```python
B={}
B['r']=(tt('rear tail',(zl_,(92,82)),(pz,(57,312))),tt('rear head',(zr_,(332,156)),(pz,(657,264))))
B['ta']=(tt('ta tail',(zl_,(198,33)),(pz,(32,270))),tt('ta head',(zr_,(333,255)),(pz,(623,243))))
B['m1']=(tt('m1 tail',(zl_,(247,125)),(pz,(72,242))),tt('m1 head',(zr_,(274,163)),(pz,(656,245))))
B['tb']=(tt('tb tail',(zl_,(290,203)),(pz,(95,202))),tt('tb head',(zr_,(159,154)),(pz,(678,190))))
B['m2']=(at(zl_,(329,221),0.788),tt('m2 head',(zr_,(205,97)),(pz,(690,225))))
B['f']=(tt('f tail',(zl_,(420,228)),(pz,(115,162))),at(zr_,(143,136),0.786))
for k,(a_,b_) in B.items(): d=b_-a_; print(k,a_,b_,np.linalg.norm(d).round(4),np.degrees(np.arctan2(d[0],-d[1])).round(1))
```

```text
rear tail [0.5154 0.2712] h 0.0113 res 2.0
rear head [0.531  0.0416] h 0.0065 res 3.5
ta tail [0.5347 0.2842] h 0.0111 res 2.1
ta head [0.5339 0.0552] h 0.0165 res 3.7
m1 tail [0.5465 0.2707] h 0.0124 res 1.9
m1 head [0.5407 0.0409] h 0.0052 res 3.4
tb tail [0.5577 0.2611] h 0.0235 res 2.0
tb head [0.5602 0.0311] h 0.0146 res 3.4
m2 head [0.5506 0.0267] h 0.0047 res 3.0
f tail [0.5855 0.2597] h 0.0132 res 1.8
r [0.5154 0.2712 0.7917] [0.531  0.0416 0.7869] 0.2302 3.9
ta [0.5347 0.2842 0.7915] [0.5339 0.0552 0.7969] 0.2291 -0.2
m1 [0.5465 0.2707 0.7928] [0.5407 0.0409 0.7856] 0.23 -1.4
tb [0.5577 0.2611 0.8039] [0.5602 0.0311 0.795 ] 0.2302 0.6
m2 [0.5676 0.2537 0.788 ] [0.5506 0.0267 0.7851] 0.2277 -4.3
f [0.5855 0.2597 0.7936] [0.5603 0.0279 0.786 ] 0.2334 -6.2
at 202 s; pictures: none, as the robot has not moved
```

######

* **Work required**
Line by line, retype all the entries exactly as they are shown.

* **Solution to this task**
```python
B={}
B['r']=(tt('rear tail',(zl_,(92,82)),(pz,(57,312))),tt('rear head',(zr_,(332,156)),(pz,(657,264))))
B['ta']=(tt('ta tail',(zl_,(198,33)),(pz,(32,270))),tt('ta head',(zr_,(333,255)),(pz,(623,243))))
B['m1']=(tt('m1 tail',(zl_,(247,125)),(pz,(72,242))),tt('m1 head',(zr_,(274,163)),(pz,(656,245))))
B['tb']=(tt('tb tail',(zl_,(290,203)),(pz,(95,202))),tt('tb head',(zr_,(159,154)),(pz,(678,190))))
B['m2']=(at(zl_,(329,221),0.788),tt('m2 head',(zr_,(205,97)),(pz,(690,225))))
B['f']=(tt('f tail',(zl_,(420,228)),(pz,(115,162))),at(zr_,(143,136),0.786))
for k,(a_,b_) in B.items(): d=b_-a_; print(k,a_,b_,np.linalg.norm(d).round(4),np.degrees(np.arctan2(d[0],-d[1])).round(1))
```

```text
rear tail [0.5154 0.2712] h 0.0113 res 2.0
rear head [0.531  0.0416] h 0.0065 res 3.5
ta tail [0.5347 0.2842] h 0.0111 res 2.1
ta head [0.5339 0.0552] h 0.0165 res 3.7
m1 tail [0.5465 0.2707] h 0.0124 res 1.9
m1 head [0.5407 0.0409] h 0.0052 res 3.4
tb tail [0.5577 0.2611] h 0.0235 res 2.0
tb head [0.5602 0.0311] h 0.0146 res 3.4
m2 head [0.5506 0.0267] h 0.0047 res 3.0
f tail [0.5855 0.2597] h 0.0132 res 1.8
r [0.5154 0.2712 0.7917] [0.531  0.0416 0.7869] 0.2302 3.9
ta [0.5347 0.2842 0.7915] [0.5339 0.0552 0.7969] 0.2291 -0.2
m1 [0.5465 0.2707 0.7928] [0.5407 0.0409 0.7856] 0.23 -1.4
tb [0.5577 0.2611 0.8039] [0.5602 0.0311 0.795 ] 0.2302 0.6
m2 [0.5676 0.2537 0.788 ] [0.5506 0.0267 0.7851] 0.2277 -4.3
f [0.5855 0.2597 0.7936] [0.5603 0.0279 0.786 ] 0.2334 -6.2
at 202 s; pictures: none, as the robot has not moved
```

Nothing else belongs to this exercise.